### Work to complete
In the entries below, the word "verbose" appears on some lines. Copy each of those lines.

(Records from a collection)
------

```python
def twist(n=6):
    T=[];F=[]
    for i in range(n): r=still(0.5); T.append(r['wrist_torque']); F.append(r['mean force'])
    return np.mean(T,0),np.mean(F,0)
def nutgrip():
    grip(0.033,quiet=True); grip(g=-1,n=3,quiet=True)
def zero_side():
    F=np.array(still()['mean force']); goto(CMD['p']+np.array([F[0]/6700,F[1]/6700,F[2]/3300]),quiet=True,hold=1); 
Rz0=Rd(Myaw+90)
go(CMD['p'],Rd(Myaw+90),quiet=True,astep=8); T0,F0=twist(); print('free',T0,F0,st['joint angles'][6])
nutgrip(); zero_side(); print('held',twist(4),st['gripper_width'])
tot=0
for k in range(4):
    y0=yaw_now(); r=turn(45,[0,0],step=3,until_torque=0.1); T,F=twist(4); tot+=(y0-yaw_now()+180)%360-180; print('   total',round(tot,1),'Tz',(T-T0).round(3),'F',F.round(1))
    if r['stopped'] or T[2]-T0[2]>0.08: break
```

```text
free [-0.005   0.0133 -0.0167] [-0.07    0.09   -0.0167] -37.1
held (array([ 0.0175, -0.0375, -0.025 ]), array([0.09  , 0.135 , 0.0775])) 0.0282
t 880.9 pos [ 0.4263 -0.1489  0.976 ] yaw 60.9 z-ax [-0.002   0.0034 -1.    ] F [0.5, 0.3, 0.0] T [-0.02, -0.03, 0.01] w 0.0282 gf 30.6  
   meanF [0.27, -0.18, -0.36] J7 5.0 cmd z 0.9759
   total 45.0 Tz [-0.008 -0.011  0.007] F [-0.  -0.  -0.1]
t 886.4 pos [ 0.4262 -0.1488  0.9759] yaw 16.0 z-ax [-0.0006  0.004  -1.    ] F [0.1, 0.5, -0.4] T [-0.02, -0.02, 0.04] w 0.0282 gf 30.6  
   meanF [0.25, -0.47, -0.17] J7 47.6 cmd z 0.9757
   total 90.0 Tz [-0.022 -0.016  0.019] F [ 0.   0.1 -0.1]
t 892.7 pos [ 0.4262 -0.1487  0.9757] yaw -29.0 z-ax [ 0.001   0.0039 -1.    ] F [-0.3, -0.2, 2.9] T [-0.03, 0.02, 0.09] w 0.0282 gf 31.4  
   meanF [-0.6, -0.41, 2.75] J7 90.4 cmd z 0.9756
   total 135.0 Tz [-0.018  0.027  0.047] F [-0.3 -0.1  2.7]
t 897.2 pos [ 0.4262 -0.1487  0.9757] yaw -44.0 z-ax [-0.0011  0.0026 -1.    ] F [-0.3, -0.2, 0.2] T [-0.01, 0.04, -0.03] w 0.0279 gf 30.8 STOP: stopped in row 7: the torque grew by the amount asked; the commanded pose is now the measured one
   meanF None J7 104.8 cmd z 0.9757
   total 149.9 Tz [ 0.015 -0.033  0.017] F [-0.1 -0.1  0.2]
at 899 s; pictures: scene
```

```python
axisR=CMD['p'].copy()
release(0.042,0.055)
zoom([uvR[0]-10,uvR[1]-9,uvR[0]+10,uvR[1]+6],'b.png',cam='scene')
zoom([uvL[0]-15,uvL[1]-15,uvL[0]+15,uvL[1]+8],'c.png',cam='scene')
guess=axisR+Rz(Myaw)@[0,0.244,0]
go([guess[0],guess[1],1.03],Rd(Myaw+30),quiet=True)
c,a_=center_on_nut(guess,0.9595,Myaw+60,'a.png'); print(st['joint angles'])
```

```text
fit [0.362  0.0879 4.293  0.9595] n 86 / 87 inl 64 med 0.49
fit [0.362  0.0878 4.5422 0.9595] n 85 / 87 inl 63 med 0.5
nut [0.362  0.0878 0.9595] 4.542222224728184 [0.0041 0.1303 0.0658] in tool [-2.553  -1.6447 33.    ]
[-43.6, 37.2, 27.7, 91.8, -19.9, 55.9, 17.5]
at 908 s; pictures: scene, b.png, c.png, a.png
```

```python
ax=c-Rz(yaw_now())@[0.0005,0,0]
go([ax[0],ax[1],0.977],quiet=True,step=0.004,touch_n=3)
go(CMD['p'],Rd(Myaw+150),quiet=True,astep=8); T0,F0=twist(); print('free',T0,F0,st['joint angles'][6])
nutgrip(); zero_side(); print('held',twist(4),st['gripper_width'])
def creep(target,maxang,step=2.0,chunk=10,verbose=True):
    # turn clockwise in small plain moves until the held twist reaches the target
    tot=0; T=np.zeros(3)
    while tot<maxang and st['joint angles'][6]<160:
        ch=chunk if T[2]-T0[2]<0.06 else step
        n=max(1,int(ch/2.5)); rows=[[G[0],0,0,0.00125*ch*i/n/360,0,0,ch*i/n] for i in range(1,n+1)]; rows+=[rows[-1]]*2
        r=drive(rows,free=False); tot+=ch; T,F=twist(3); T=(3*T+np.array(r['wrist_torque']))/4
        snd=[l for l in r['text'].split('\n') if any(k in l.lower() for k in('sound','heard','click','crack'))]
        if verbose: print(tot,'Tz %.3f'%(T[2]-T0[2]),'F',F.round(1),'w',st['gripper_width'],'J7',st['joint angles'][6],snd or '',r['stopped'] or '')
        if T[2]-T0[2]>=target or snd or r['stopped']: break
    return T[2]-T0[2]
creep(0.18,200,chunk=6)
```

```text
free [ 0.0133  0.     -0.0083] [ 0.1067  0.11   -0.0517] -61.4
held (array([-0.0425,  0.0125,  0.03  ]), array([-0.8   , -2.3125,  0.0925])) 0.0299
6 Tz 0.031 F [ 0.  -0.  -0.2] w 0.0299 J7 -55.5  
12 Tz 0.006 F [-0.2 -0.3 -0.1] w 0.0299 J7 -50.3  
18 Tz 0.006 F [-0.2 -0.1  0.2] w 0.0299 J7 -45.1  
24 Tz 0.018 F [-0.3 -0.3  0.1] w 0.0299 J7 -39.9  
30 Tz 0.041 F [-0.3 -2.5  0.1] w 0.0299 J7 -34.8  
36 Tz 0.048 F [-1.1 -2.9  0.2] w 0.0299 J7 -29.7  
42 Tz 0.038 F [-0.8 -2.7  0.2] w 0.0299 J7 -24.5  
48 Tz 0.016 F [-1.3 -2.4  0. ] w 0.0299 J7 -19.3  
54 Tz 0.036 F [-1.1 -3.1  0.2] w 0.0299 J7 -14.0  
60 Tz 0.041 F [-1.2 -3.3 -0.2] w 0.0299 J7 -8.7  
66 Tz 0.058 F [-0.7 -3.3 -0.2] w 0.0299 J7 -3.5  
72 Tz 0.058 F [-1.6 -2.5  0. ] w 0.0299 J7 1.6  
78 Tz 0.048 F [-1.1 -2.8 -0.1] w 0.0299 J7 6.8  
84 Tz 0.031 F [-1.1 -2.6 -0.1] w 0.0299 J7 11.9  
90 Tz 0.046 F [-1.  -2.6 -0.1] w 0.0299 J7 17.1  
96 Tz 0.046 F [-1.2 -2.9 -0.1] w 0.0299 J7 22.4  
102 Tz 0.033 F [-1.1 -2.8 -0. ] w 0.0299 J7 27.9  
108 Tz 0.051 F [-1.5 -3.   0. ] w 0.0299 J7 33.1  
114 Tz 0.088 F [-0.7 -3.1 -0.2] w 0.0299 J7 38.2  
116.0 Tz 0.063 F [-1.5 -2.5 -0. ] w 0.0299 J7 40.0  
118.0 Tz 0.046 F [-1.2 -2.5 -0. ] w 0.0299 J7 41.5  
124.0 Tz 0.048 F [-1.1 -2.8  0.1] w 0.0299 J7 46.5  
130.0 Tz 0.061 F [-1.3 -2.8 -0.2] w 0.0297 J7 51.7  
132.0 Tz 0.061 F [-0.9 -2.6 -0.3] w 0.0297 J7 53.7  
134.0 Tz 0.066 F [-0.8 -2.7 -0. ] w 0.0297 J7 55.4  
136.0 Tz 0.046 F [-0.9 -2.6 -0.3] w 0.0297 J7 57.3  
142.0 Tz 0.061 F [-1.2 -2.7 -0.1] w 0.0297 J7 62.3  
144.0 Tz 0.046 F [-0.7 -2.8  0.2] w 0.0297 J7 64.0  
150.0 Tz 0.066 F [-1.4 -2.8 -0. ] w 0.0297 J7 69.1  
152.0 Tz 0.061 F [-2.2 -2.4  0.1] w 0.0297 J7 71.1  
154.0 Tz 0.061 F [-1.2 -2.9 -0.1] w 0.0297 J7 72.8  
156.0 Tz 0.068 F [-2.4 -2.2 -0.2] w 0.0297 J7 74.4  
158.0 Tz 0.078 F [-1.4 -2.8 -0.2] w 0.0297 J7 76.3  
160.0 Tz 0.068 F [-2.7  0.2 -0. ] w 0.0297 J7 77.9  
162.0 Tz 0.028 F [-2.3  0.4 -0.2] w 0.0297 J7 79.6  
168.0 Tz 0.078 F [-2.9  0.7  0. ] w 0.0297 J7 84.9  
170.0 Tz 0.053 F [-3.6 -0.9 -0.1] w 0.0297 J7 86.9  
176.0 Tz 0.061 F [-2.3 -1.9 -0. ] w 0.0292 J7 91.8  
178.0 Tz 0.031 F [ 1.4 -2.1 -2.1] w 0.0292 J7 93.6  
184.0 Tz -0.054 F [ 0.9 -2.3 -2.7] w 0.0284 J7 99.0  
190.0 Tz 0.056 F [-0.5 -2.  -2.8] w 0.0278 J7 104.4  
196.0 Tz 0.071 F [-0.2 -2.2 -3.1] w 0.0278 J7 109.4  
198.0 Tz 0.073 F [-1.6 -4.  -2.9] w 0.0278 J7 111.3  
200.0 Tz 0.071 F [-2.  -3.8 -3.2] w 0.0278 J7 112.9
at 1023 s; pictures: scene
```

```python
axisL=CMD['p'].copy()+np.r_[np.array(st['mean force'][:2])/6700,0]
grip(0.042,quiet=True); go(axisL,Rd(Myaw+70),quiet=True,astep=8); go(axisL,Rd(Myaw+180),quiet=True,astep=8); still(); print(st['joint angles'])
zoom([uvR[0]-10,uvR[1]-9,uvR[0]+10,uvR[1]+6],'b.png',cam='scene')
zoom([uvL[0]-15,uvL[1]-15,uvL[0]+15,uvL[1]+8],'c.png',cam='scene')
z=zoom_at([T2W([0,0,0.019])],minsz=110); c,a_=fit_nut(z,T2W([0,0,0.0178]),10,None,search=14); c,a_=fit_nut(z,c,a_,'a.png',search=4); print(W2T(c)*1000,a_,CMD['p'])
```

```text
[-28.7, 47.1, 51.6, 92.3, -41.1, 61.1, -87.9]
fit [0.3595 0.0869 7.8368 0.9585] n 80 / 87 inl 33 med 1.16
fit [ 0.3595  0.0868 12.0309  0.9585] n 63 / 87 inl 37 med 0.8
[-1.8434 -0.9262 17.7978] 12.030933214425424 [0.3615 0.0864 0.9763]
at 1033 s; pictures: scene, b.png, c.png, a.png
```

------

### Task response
def creep(target,maxang,step=2.0,chunk=10,verbose=True):
        if verbose: print(tot,'Tz %.3f'%(T[2]-T0[2]),'F',F.round(1),'w',st['gripper_width'],'J7',st['joint angles'][6],snd or '',r['stopped'] or '')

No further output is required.